No projeto, as pesquisadoras fazem simulações digitais para avaliar todo o potencial que uma proteína tem de gerar peptídeos bioativos, verificando a capacidade total que ela tem de proporcionar bioatividades anticancerígenas, antidiabéticas e antioxidantes. “Quando comparamos a simulação com o que realmente acontece no nosso organismo, o potencial é muito maior”, comenta Juliany. “A ideia do projeto é justamente facilitar a geração desses peptídeos”.
A partir dessas simulações é que entra o processo “bruto” do projeto. Para realizar testes com o farelo de amendoim, Thais e Juliany utilizam as chamadas ‘tecnologias emergentes’, técnicas que, além de não poluírem o ambiente, não utilizam enzimas em seus procedimentos. “No nosso caso, pensamos em ultrassom, alta pressão, micro-ondas e outras tecnologias verdes que não geram efluentes. Nós tratamos o alimento antes do consumo para que depois o organismo consiga digerir aquilo de forma mais fácil”, esclarece Thais.
Pequenas moléculas, grandes vantagens
Os benefícios dos peptídeos bioativos do amendoim são diversos. A partir das simulações, foram identificadas, por exemplo, atividades antidiabéticas. “É um peptídeo que inibe uma enzima que faz parte do desenvolvimento da diabete. Ao longo da vida, se o indivíduo consome muito doce e sofre de muita variação do índice glicêmico, há uma enzima que participa desse processo e que estimula a resistência à insulina. Se você inibir essa enzima, você não tem resistência à insulina, logo, não desenvolverá diabetes”, explica Thais.
Seguindo o mesmo funcionamento, as pesquisadoras observaram outro peptídeo que oferece ações hipertensivas, análogas a medicamentos tomados por pessoas com pressão alta. “A vantagem do amendoim é que, como é um alimento e não um remédio, ele não acarreta efeitos colaterais”, informa Juliany.
Além de tudo, a leguminosa é capaz de gerar efeitos antioxidantes no corpo humano. A partir daí, Thaís afirma que várias doenças podem ser prevenidas. “O processo oxidativo acontece naturalmente com todos. Até mesmo o envelhecimento é causado por ele. Toda doença, por exemplo, é um processo oxidativo, descontrolado”. Câncer, diabetes, doenças cardiovasculares, dentre outros males são estimulados por esse processo. “Então, se você tem um mecanismo que inibe o processo oxidativo, você diminui o risco de desenvolvimento dessas doenças”, complementa.
Cardápio do futuro
A pesquisa ainda está em fase laboratorial e de simulações, mas, de grão em grão, as cientistas têm pretensões de expandi-la. Em uma sociedade em que a dieta plant based – muito difundida entre vegetarianos estritos e veganos – está na moda, as possibilidades de aplicações da farinha do amendoim são infinitas. “O uso mais direto é para a panificação: pães, biscoitos, bolos, por exemplo, feitos com farinha de amendoim. É um estudo além, que considera o processamento do alimento e todos os pormenores. Será alvo de outra pesquisa”, contam.

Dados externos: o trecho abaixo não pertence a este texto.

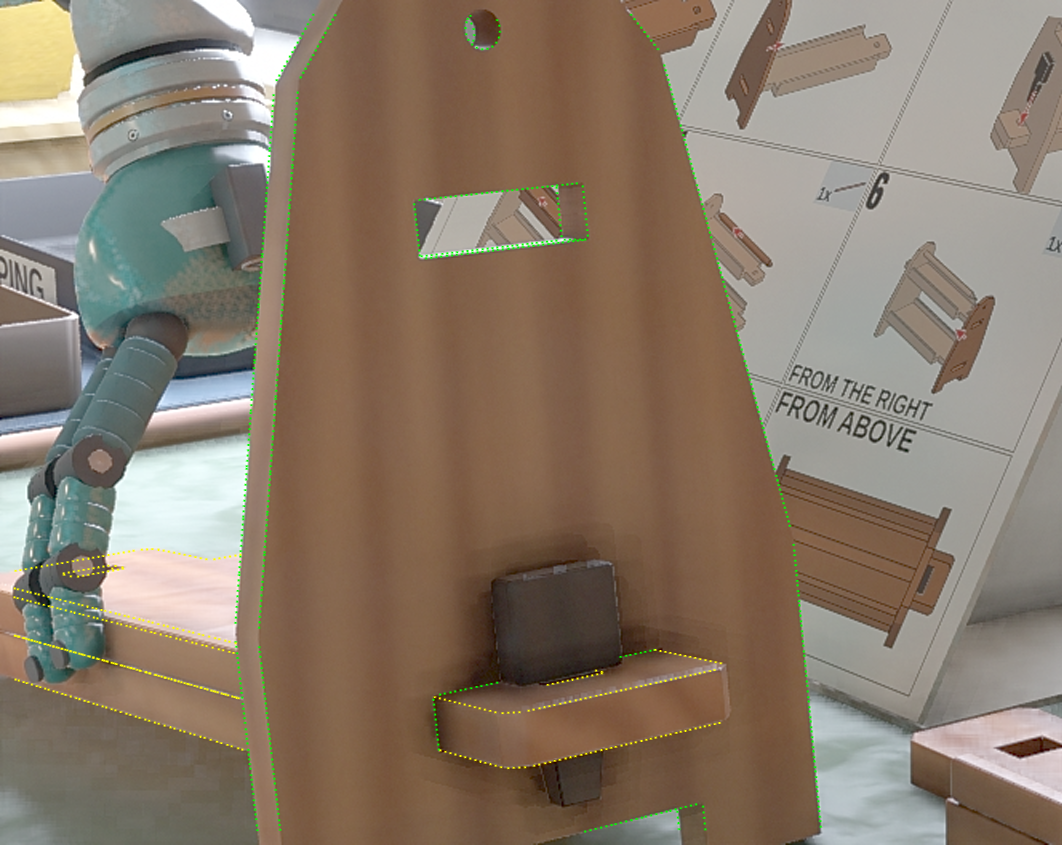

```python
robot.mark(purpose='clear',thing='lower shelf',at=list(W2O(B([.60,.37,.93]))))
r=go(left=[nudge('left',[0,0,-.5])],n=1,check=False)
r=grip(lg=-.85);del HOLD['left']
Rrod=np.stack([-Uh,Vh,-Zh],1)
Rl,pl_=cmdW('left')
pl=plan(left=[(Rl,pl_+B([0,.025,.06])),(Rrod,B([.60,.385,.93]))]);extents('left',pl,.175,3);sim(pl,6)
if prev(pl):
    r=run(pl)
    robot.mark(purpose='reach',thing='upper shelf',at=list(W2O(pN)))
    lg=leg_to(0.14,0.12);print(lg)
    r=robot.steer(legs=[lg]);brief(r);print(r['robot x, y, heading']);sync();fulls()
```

O desejo de Thais e Juliany é levar a discussão também para a esfera educativa, mais precisamente para a educação alimentar do público infantil. “Um biscoito que tem características preventivas, ao ser distribuído para crianças, faz parte de uma política de saúde pública”, esclarece a orientanda. “Assim, no futuro, teremos menos pessoas diabéticas, hipertensas e com problemas cardiovasculares. Além disso, estimularemos hábitos saudáveis”, avaliam.
*Estagiária de Jornalismo na COM/UEL.